It has not been a great season but I have managed to get a couple of lovely weekends sailing in before Roach is hauled out for the end of the season and a myriad of Winter works.
The second weekend in August was a superb weekend. A friend from Barcelona came over (he is Spanish) for his first ever weekend of sailing EVER. I knew I had to make it a good one. The forecast was not brilliant, but even so, we headed out mid-afternoon on the ebb out past Harwich and I decided to anchor at Stone Point. After beating down to the Pye End bouy we ran into the Backwater juts as the sun was setting – most magnificent. A huge copper disc in the sky rolled out a red carpet for us to come in by, the only problem being that I could not see any channel markers! As we were still fighting the ebb, it took rather longer getting in than I had anticipated and all of a sudden we were sailing in complete darkness and not all the buoys are lit! I went quickly below to my a pilotage plan with bearings to each lit buoy, but in hindsight I should have been prepared and done this already. Even so I almost put her in the mud, as the buoys are not all lit, and I missed one in my rush reading the chart, but I averted disaster by taking my time over the chart. Lesson learnt – don’t assume you will arrive in daylight all the time.

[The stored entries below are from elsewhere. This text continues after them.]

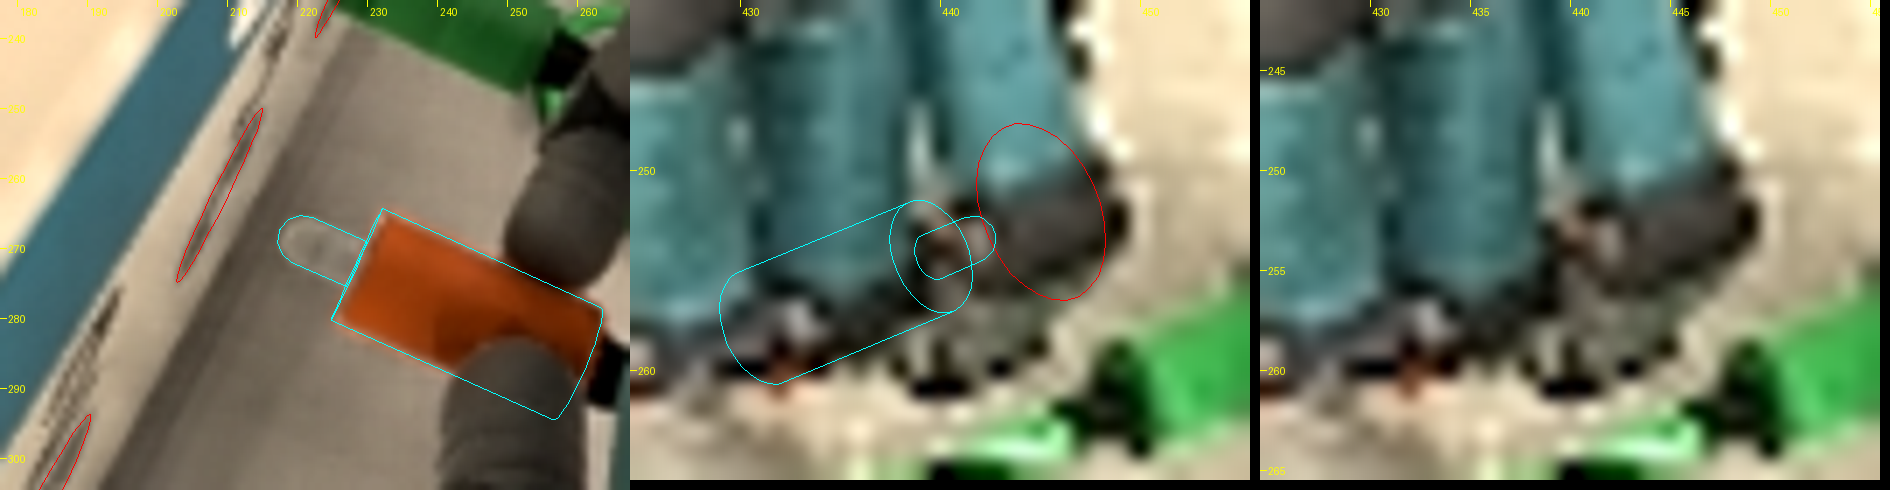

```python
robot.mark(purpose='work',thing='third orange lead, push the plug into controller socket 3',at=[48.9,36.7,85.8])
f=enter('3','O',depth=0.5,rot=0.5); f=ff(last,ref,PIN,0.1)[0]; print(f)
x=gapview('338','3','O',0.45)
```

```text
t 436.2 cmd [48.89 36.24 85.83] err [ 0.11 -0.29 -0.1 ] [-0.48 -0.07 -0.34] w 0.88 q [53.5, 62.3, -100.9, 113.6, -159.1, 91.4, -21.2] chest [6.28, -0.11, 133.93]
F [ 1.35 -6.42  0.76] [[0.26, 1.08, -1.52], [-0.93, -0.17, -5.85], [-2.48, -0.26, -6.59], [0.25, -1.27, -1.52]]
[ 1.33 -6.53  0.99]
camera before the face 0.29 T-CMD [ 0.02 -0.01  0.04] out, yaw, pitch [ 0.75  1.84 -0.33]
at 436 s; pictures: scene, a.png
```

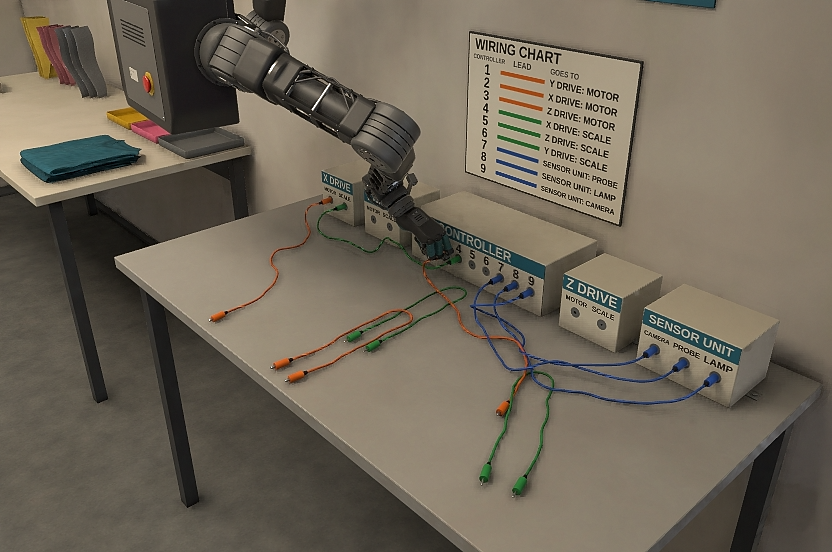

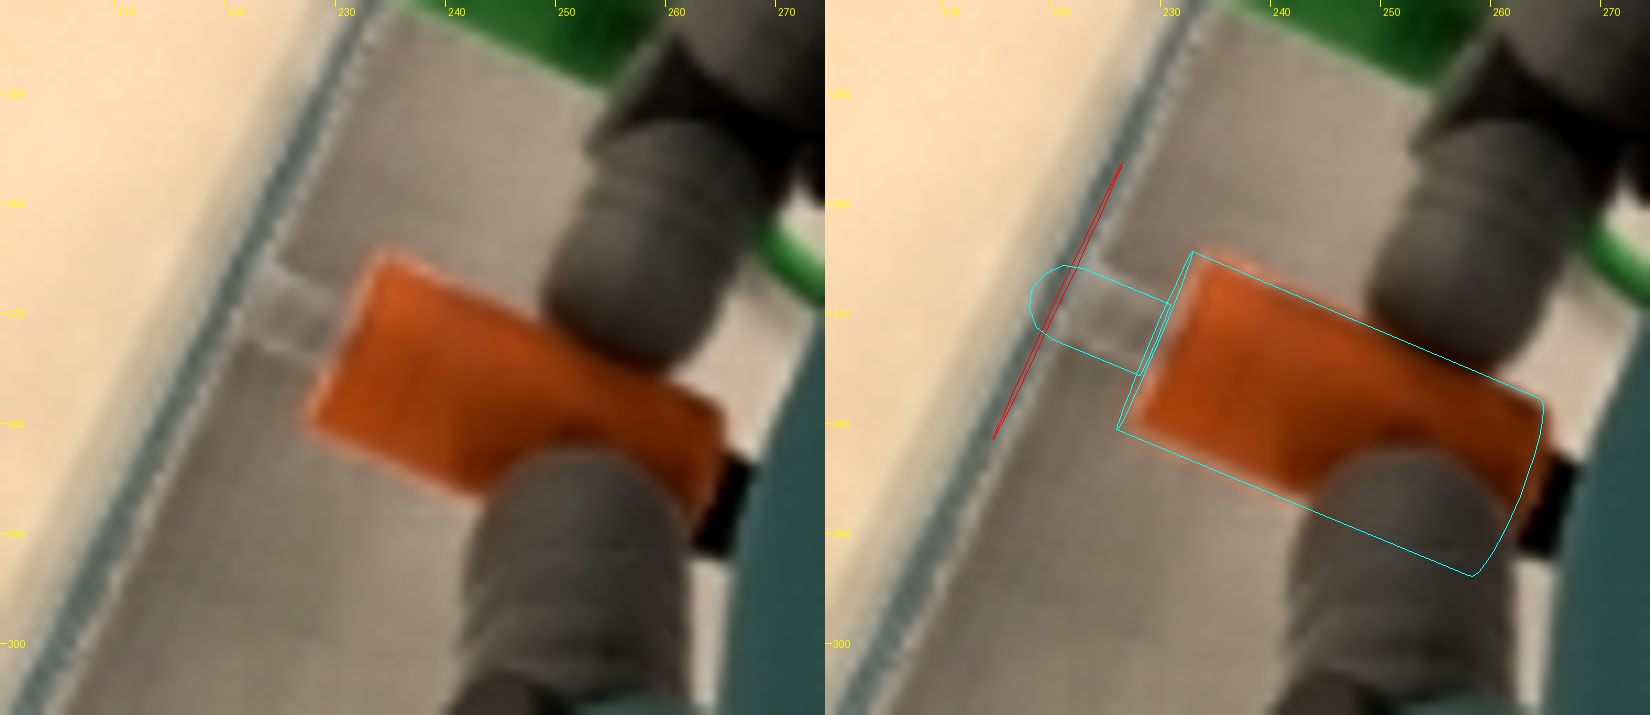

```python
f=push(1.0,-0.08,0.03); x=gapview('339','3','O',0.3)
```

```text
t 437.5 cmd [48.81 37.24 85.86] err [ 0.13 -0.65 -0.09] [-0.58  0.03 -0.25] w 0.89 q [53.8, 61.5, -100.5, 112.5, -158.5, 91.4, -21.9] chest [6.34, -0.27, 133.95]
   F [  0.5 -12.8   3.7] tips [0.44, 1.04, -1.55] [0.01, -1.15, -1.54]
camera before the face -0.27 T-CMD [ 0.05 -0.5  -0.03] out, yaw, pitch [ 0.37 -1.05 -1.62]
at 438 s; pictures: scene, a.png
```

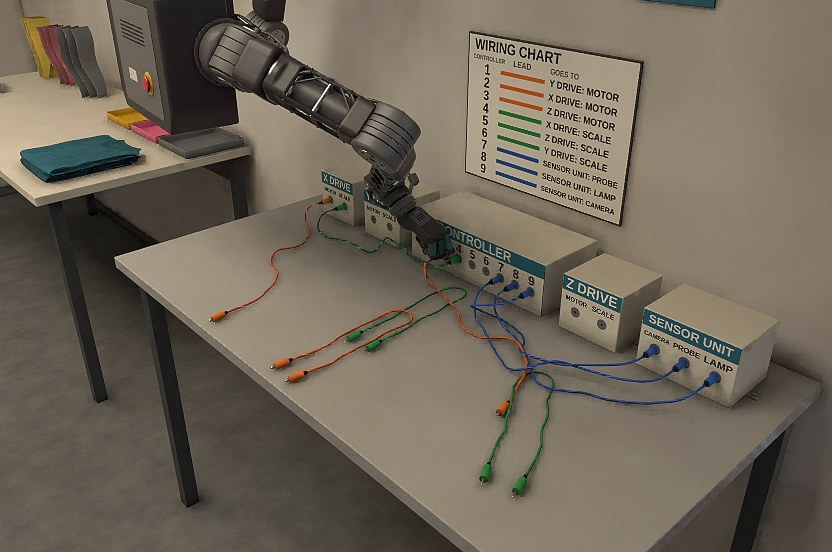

Luckily there was what I thought my usual place to anchor in, and over went the CQR. We held, and after switching off the engine started on making dinner. Said friend brought over some very good Rioja vintages, so the starter of Pate and Cornichons was washed down with that. Very nice. Then I noticed that she was on the bottom, but did not take much notice; it has happened to me before and the keel would only dig in a foot or so – it would be fine. On preparing the Steak and salad I notice her lurch more towards the channel. We were truly on the bottom, and as I was cooking, and the galley is on the Starboard Side and my friend was also sitting in the cockpit on that side we lurched again and again until we were leaning at quite an acute angle. Slowly but surely we tipped more and more till we settled at the rather alarming angle of 45 degrees – my port windows in mud!

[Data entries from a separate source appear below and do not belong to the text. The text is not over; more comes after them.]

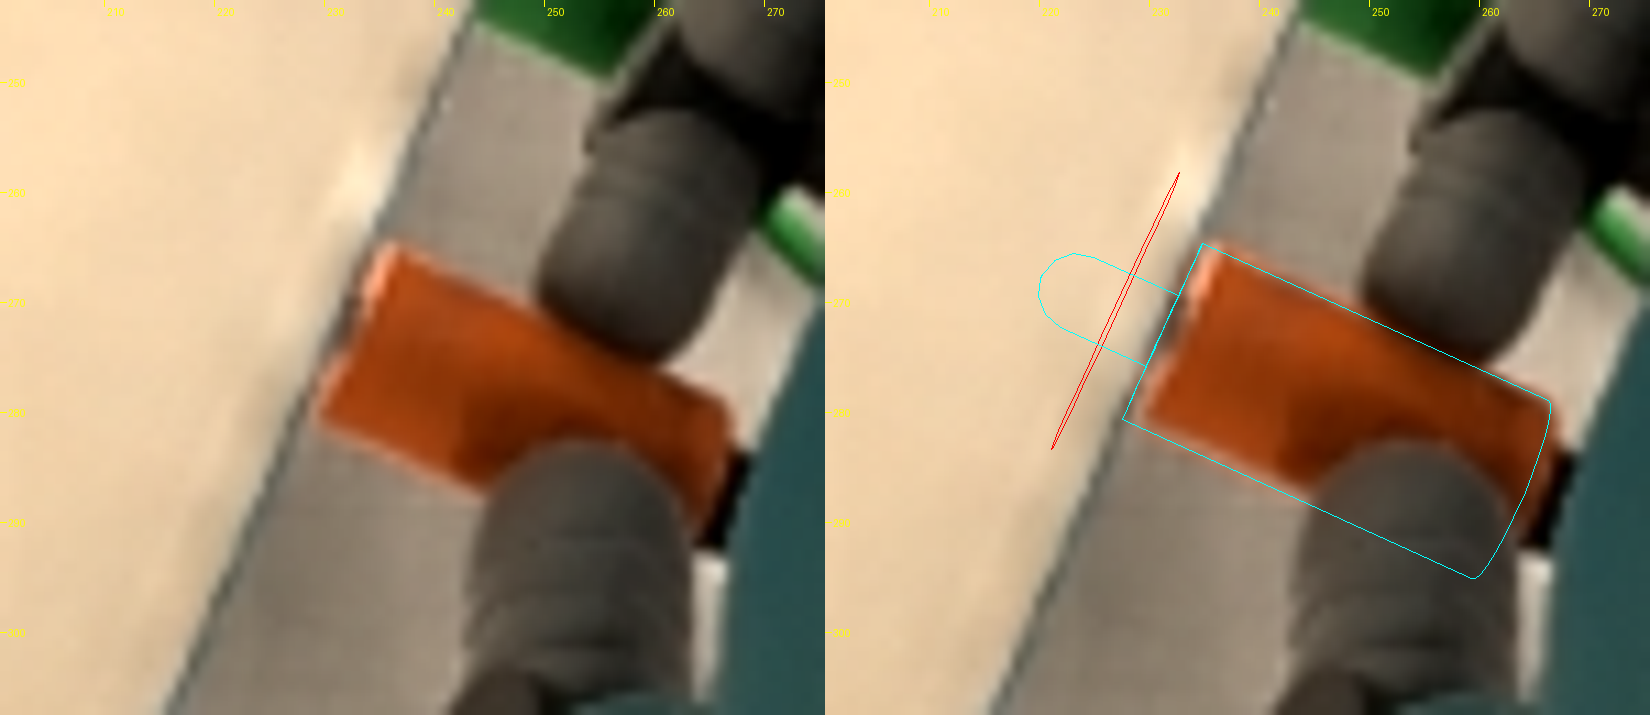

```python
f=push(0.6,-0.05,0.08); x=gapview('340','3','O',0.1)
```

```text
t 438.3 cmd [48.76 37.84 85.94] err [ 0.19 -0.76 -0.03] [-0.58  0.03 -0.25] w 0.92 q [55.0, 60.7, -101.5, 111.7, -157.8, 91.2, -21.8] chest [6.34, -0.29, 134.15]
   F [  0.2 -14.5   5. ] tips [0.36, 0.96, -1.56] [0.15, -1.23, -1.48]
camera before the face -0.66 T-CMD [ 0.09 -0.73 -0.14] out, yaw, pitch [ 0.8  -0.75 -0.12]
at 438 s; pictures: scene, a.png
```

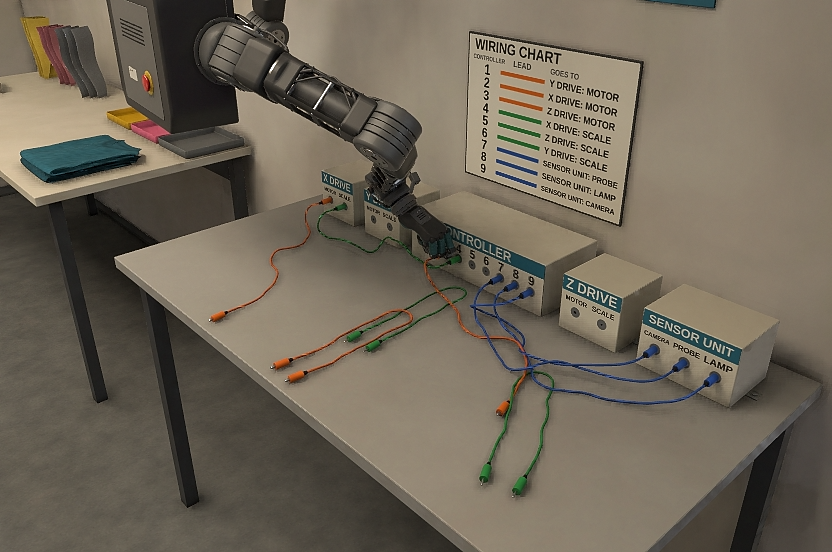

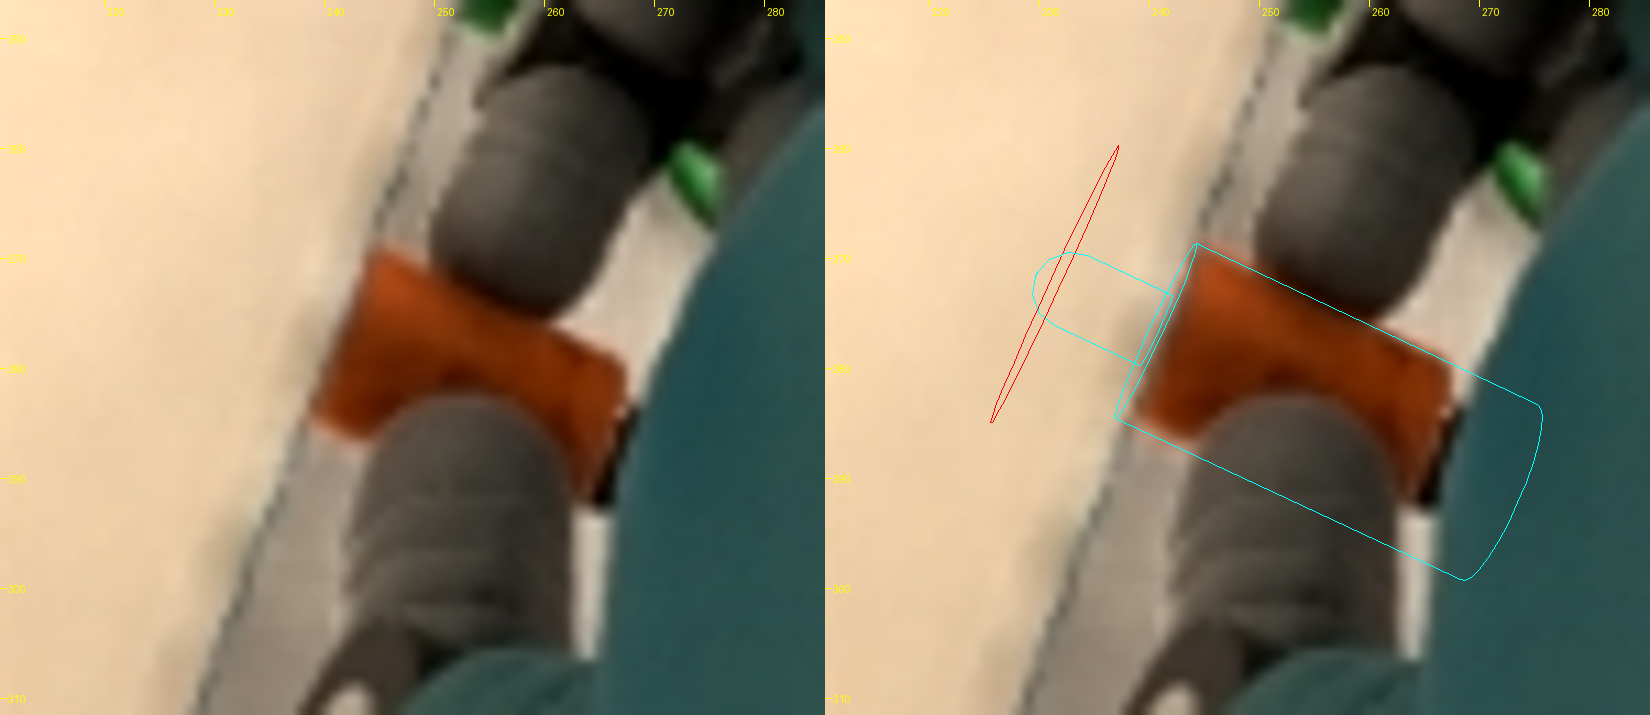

I tried to reassure my friend that this was entirely normal and she would come up again, but deep down I was worried. She was leaning into the channel after all. I have grounded her badly before, but usually I had take the precaution of leaning her into the bank. That was she is still comfortable enough to sleep on and she comes up again without any problems. This time though I was not sure; there was a real chance the cockpit could be swamped when she came up again. So after dinner, which was very good I must add, I set about lashing the inflatable to the Starborad shorus in an attempt to give her more “lift” when the tide came back in. I also re-set the anchor and took the opportunity to scrape and brush of the port hull which was covered in slime. The prop was completely covered in barnacles, and I set to work on that too. By the time we were having our manchego and quince jelly she was starting to lift again. The water was over the gunwales, but lurch after lurch she lifted clear. By the time the bunks were made up we were level and non the worse off.
It was a close call, and I am exceedingly grateful to Mr. Dallimore that has designed such a good little yacht for this part of the world. My friend thought it all very amusing, with no real understanding of how differently things could have ended up.
The next day Neptune had give us a very favourable tide. We set sail at 11am after a nice lie-in bound for the Deben. With a soldiers wind behind us we goose-winged all the way at 5knots – almost Roach’s hull speed. Arriving early I, and given the last nights antics, I actually made a secondary port calculation to see if we could get over the bar (I hardly ever do this as I normally arrive much later). It was only LW+1 so it was going to be tight. I got friend to double check the maths, and yes, we had 30cm under keel. In half an hour we would have 50cm under. As there was not much sea running, I decided to risk it.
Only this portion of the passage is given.